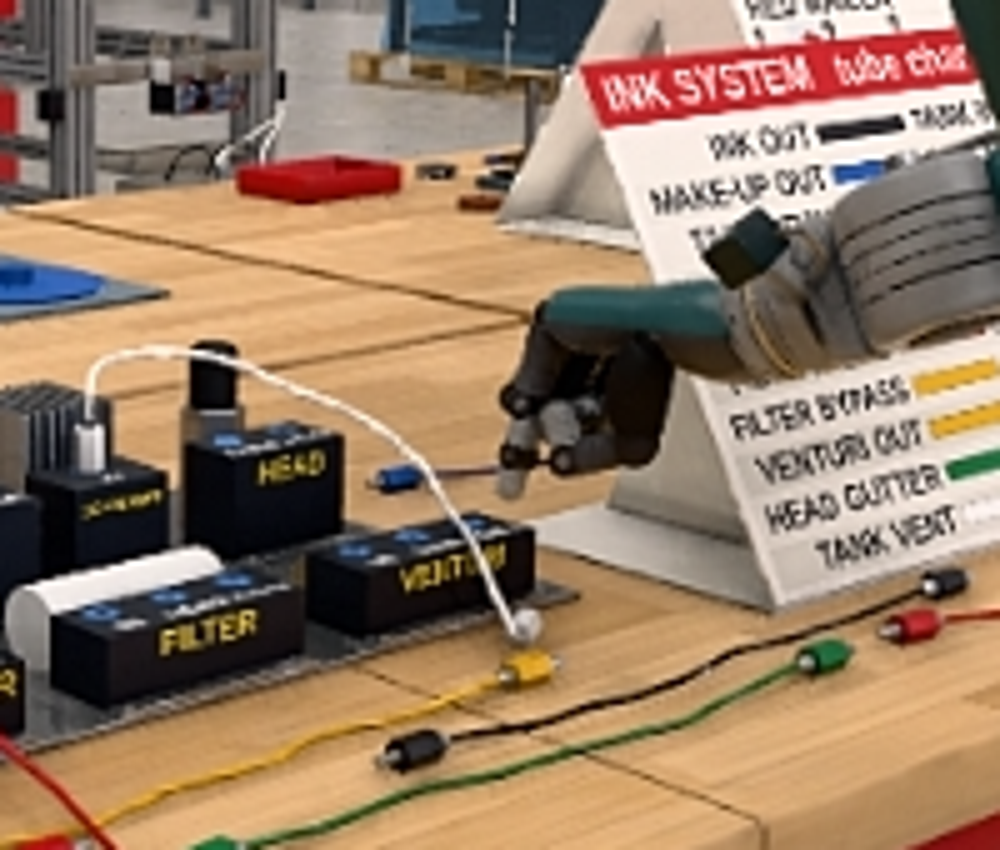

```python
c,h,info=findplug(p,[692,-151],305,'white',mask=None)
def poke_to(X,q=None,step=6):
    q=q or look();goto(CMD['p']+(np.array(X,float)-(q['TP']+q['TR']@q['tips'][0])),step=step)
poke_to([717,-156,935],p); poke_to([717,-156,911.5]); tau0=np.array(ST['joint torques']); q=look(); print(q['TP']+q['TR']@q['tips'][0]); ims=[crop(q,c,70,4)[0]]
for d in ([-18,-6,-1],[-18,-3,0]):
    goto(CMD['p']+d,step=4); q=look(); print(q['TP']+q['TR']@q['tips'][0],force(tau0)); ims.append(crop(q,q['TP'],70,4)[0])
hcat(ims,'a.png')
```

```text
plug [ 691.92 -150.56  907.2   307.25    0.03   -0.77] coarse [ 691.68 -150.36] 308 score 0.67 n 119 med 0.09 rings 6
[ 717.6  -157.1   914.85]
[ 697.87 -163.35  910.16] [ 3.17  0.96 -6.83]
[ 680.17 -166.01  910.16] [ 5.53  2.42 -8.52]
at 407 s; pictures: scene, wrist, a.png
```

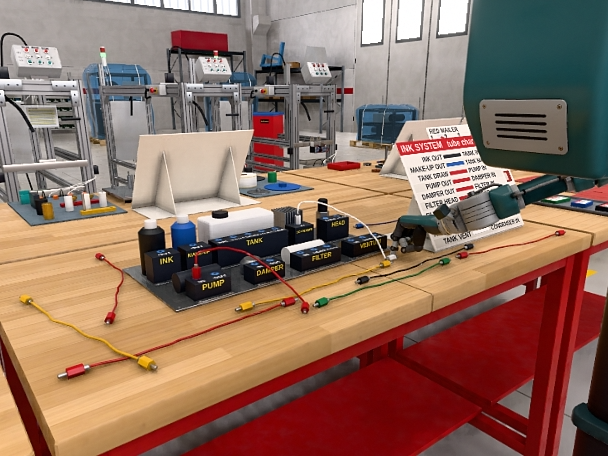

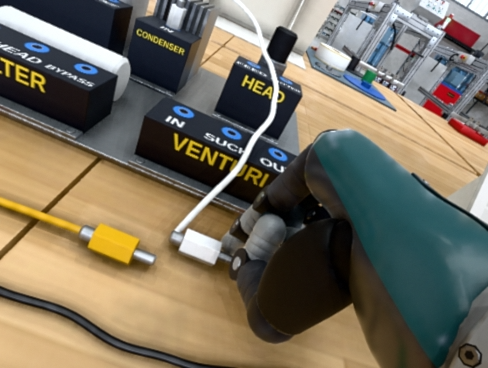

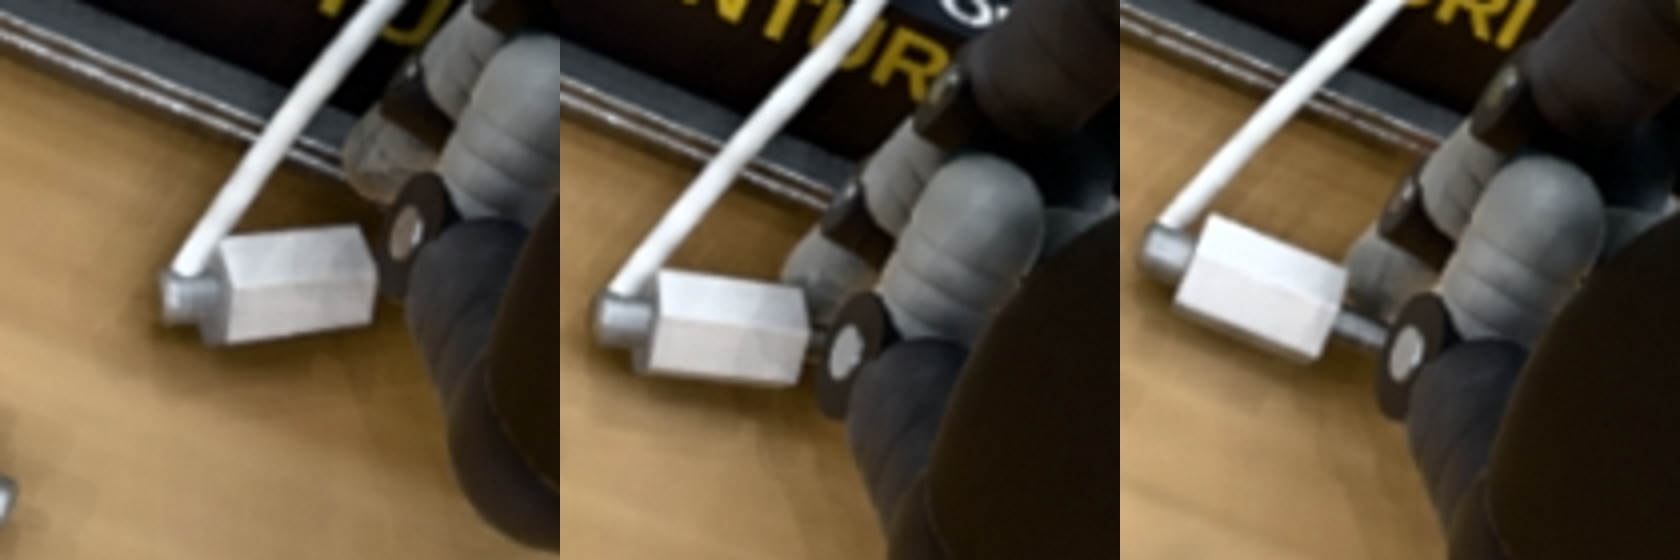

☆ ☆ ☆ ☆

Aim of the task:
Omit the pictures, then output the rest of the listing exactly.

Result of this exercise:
```python
c,h,info=findplug(p,[692,-151],305,'white',mask=None)
def poke_to(X,q=None,step=6):
    q=q or look();goto(CMD['p']+(np.array(X,float)-(q['TP']+q['TR']@q['tips'][0])),step=step)
poke_to([717,-156,935],p); poke_to([717,-156,911.5]); tau0=np.array(ST['joint torques']); q=look(); print(q['TP']+q['TR']@q['tips'][0]); ims=[crop(q,c,70,4)[0]]
for d in ([-18,-6,-1],[-18,-3,0]):
    goto(CMD['p']+d,step=4); q=look(); print(q['TP']+q['TR']@q['tips'][0],force(tau0)); ims.append(crop(q,q['TP'],70,4)[0])
hcat(ims,'a.png')
```

```text
plug [ 691.92 -150.56  907.2   307.25    0.03   -0.77] coarse [ 691.68 -150.36] 308 score 0.67 n 119 med 0.09 rings 6
[ 717.6  -157.1   914.85]
[ 697.87 -163.35  910.16] [ 3.17  0.96 -6.83]
[ 680.17 -166.01  910.16] [ 5.53  2.42 -8.52]
at 407 s; pictures: scene, wrist, a.png
```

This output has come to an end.